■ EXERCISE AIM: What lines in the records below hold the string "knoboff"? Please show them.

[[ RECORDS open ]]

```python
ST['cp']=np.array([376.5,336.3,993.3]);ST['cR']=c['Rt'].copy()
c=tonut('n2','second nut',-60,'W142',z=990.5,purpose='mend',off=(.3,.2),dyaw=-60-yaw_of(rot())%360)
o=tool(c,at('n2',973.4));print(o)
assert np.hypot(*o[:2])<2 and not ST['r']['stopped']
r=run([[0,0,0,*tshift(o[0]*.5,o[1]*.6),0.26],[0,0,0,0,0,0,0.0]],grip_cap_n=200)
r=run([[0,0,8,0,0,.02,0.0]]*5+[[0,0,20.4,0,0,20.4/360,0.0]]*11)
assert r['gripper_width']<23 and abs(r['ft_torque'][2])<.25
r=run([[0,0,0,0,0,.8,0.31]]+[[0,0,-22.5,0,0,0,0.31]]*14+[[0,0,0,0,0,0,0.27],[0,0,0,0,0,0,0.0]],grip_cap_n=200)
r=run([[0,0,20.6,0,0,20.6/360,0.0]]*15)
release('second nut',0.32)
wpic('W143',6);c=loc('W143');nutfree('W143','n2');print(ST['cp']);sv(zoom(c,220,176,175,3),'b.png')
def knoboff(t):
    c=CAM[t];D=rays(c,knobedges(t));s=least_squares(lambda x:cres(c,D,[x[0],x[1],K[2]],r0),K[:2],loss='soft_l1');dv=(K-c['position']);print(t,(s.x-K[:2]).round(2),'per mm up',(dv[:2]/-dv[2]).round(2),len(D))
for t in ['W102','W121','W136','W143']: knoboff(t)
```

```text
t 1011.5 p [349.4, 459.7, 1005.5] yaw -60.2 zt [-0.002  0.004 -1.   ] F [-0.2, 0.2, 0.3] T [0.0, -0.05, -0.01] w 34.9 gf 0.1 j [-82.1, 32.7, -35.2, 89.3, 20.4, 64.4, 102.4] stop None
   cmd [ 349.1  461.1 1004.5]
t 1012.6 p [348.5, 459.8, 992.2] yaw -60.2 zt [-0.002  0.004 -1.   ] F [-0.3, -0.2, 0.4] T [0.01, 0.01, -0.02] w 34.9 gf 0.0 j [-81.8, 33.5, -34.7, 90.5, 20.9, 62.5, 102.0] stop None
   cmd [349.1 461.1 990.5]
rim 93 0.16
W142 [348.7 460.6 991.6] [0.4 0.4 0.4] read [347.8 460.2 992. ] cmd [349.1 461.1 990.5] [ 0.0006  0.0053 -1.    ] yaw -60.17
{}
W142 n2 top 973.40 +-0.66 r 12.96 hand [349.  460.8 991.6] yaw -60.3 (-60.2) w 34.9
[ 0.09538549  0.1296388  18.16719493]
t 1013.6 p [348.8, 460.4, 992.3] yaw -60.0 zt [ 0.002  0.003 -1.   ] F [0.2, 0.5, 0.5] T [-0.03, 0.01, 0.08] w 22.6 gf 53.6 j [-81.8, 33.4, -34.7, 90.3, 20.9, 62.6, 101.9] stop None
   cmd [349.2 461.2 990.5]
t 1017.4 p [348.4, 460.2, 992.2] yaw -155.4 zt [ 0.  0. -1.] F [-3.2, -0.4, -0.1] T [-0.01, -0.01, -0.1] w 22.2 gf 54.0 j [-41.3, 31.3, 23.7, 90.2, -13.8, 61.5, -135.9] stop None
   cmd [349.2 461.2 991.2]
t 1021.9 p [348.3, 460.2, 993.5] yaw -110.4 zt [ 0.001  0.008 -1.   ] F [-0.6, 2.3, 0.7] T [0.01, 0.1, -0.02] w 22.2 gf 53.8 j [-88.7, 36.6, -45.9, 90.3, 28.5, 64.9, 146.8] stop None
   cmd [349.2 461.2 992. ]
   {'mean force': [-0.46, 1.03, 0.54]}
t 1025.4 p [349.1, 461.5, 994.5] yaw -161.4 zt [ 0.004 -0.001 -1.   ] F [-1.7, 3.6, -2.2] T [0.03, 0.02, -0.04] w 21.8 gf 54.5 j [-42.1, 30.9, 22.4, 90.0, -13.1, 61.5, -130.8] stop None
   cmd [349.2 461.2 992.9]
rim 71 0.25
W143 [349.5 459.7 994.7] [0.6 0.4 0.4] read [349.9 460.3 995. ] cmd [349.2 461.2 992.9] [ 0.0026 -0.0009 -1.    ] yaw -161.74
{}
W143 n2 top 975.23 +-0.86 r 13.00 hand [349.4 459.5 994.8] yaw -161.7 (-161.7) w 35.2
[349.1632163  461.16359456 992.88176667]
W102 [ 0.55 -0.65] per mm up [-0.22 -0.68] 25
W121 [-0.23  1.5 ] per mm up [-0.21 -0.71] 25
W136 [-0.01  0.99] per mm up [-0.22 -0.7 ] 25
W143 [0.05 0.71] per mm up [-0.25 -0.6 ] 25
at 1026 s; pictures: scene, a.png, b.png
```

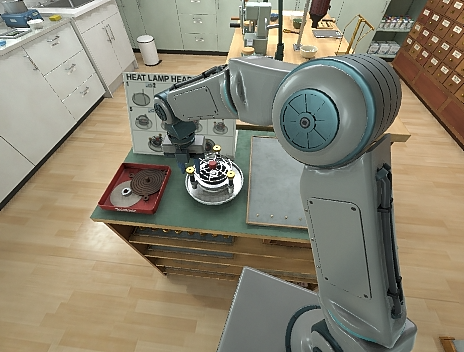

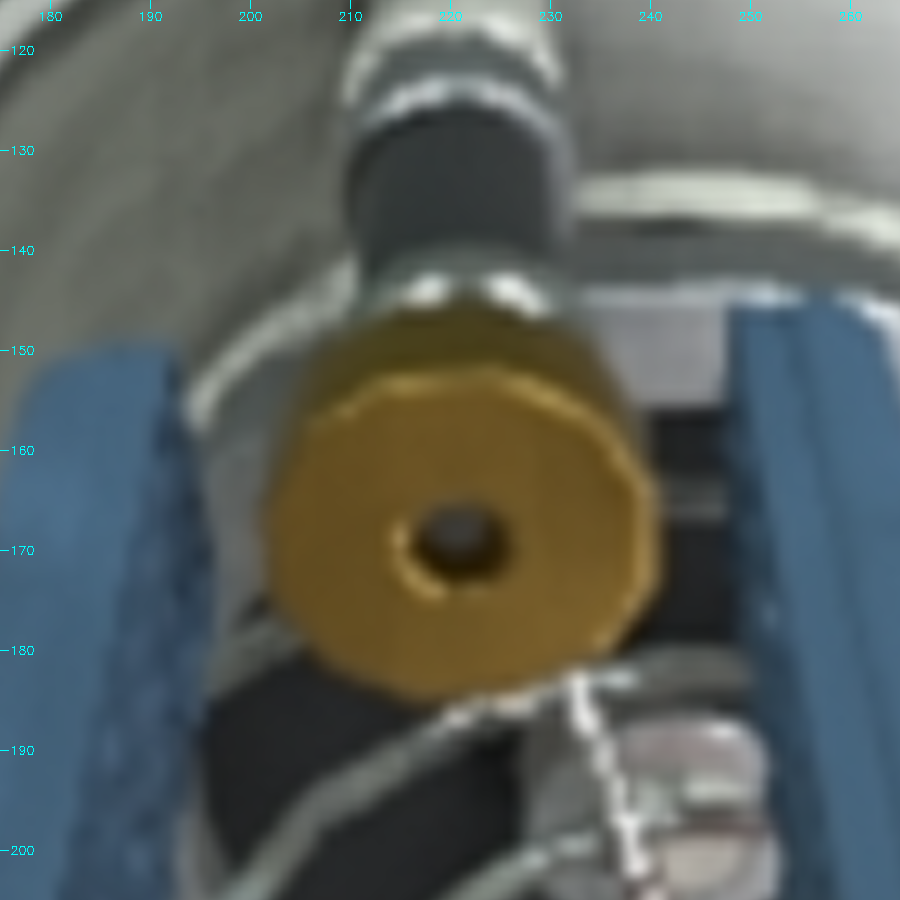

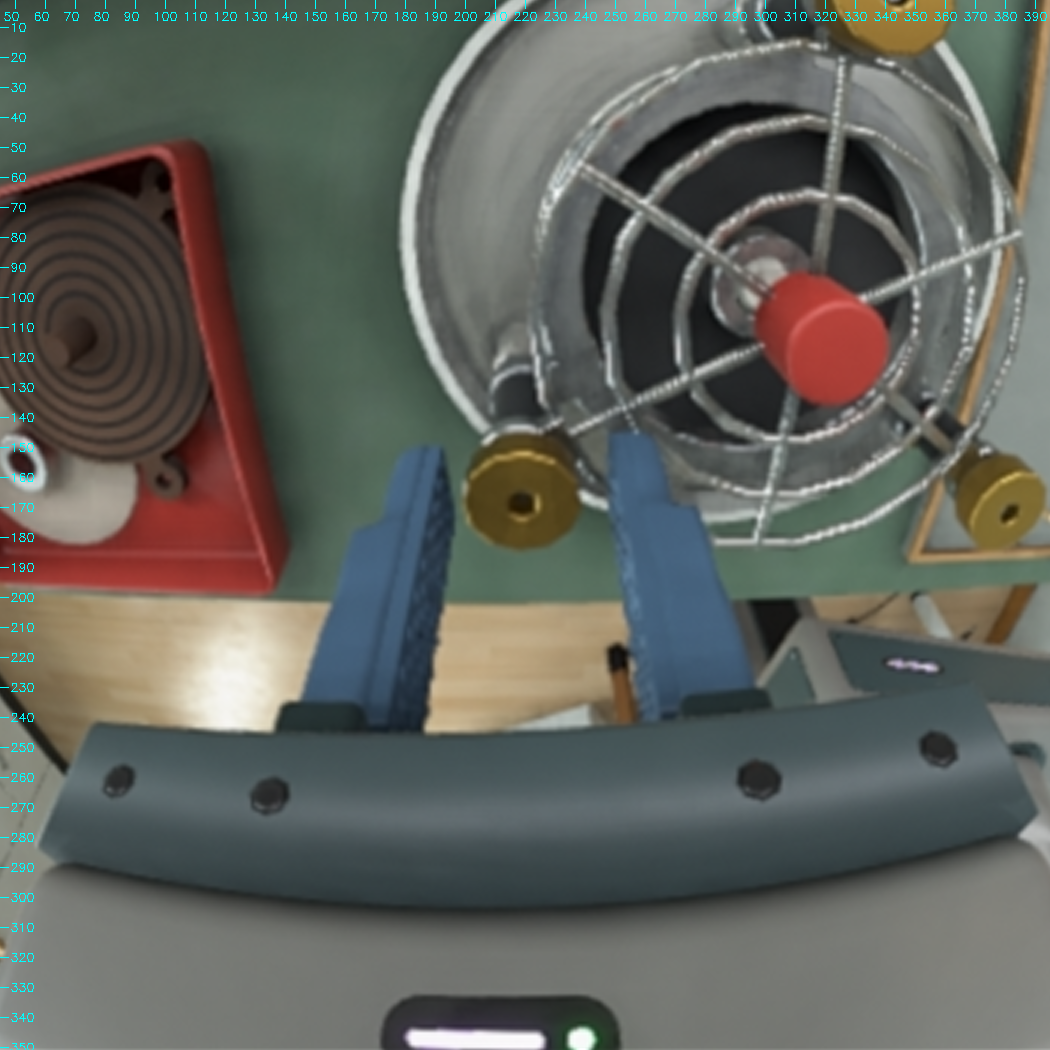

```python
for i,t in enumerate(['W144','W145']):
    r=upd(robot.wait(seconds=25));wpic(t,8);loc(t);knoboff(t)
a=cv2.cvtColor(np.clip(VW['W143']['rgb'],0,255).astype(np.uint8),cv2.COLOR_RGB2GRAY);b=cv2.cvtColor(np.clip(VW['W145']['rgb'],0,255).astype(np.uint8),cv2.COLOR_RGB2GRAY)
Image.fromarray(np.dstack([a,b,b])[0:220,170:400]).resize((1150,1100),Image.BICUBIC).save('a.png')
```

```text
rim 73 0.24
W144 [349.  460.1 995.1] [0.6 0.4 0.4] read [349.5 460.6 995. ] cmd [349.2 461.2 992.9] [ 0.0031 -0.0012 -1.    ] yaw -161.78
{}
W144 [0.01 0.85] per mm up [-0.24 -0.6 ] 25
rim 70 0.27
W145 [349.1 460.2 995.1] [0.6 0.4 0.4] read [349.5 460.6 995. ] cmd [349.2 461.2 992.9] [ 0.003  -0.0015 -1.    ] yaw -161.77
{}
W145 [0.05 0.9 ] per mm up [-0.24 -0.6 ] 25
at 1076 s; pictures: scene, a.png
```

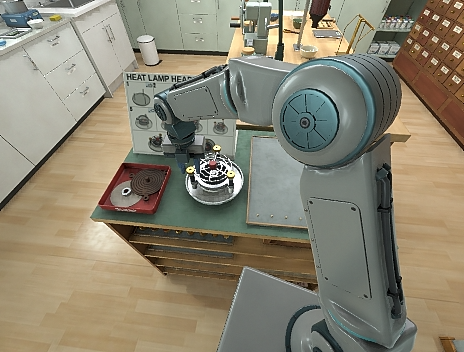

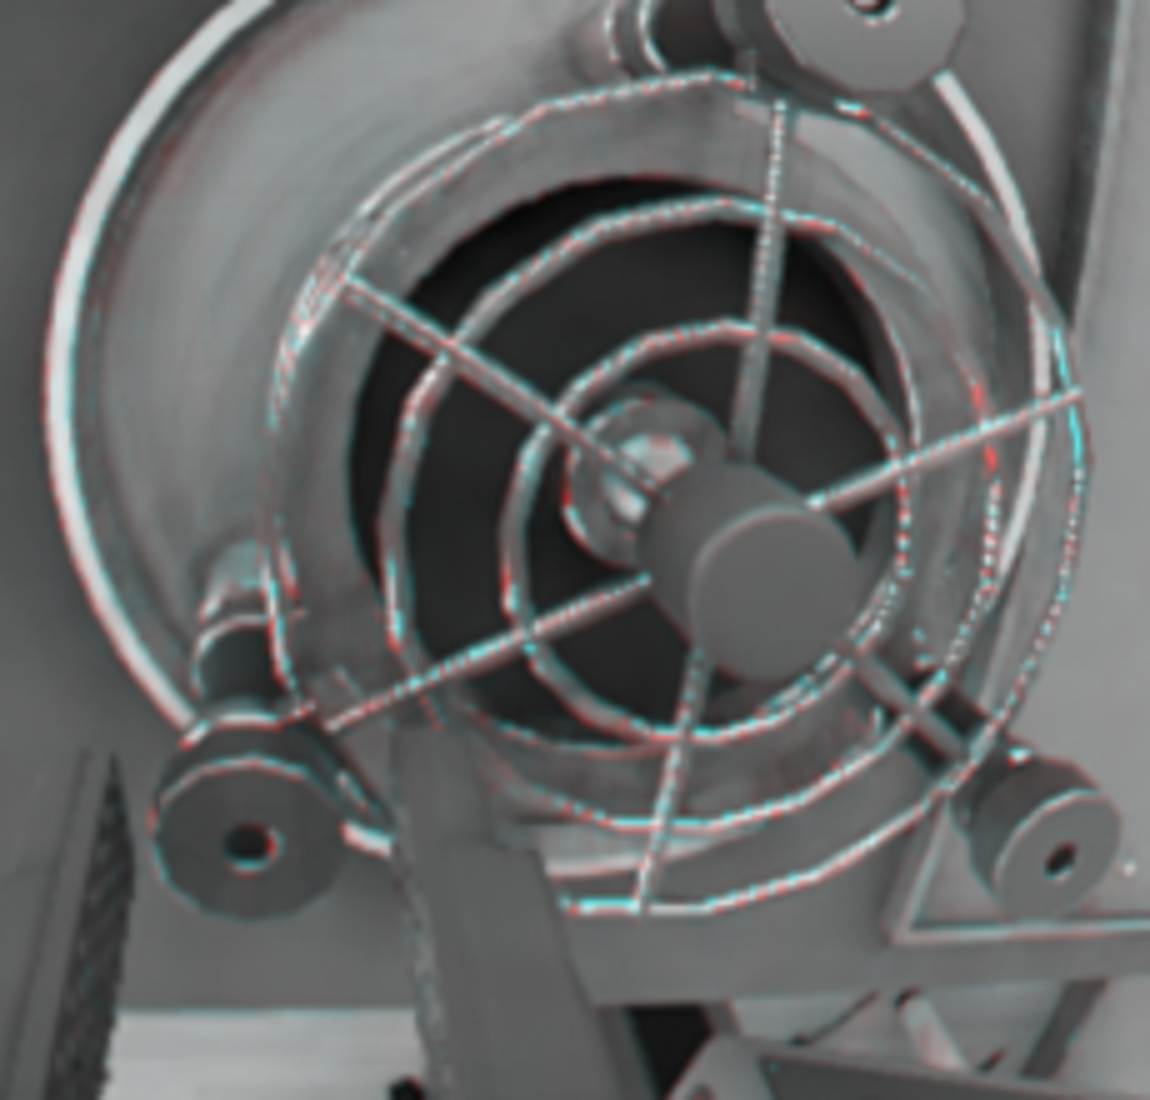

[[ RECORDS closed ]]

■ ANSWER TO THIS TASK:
def knoboff(t):
for t in ['W102','W121','W136','W143']: knoboff(t)
    r=upd(robot.wait(seconds=25));wpic(t,8);loc(t);knoboff(t)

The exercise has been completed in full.